Women’s soccer shows how two classes can have “first year” together


Courtesy/Luke Sugar

Hawks faced off against Assumption College on October 2 in a hard fought 1-0 loss.

Claire Winkeler , Crier Staff

Sports teams over the past few years have seen  drastic changes in regulations on when they can practice and what measures they have to take in order for all of the players to be as safe as possible. Most teams on campus had a mask mandate in order to play, but even with the masks, many teams have not had a year to practice together as a whole team. One of those teams on campus is the women’s soccer team. 

Soccer, while being a popular and competitive sport, needs each player to work together as a whole in order to succeed. Covid severely impacted the bonding and connection between players, resulting in a mix of two years of students this year that haven’t played together.

 Joel Bancroft, the head coach of the women’s varsity soccer team, mentioned during an interview that “coming off the cancellation of last year’s season, we have the unique situation of two classes experiencing their first season together.” 

Many teams have had this challenge as well.
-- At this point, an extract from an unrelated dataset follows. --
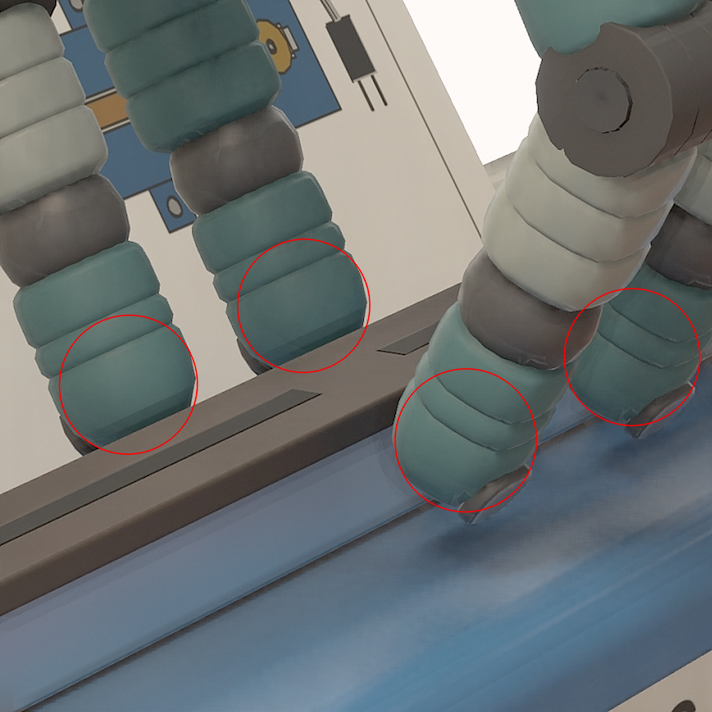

Most sophomores in college have the unique experience of this year being their first “real” year with minimal interference and regulations. 

However, one of the unique things about soccer is how freely players can move around the field and how teams function as one unit. What happens in any given moment is all up to the players’ teamwork; it’s up to their instincts, their knowledge of the game and their trust in their teammates. This shows how important it is that players have time to practice with each other, and learn how to work together in the same system. 

Coaching is also fundamental to soccer. Players need the guidance to know their limits on the field, and how to improve their skills. Bancroft mentioned that he finds more “joy and meaning in coaching than [he] did as a player.” It is so important to have coaches that love what they do. They bring energy and encouragement to the players and everyone on the team. 

Bancroft also said that for him, the most interesting parts about coaching are the ideas revolving around “high performance cultures and individual mentality. How a person processes stress, both physical and mental, and its effects on performance.” 

Bancroft mentioned that because of these concerns, they have built a platform that provides him “data points to review for each individual player within the program” to help prevent players’ injuries during increased physical and mental stress-inducing periods. Mental health severely impacts student athletes when they perform. If a player isn’t in a good mindset, they might be more likely to lash out, perform poorly, or negatively impact the team. This is why it is so important that students are able to take care of themselves before performing in sports or activities of any kind. 

“What I would want everyone to know about my team is how incredibly resilient the group as a whole is this year,” Bancroft said. “They are incredibly special people with enormous capacities in all areas.”

The Hawks are a solid 5-3-1 on the season and 3-3-1 in a tough NE-10 conference. The Hawks have netted 14 goals on the season and have only conceded 9 goals. The team’s next game is away on Saturday October 9, and they will face American International College. Come support the Hawks at their next home game on Saturday October 16 against Pace University.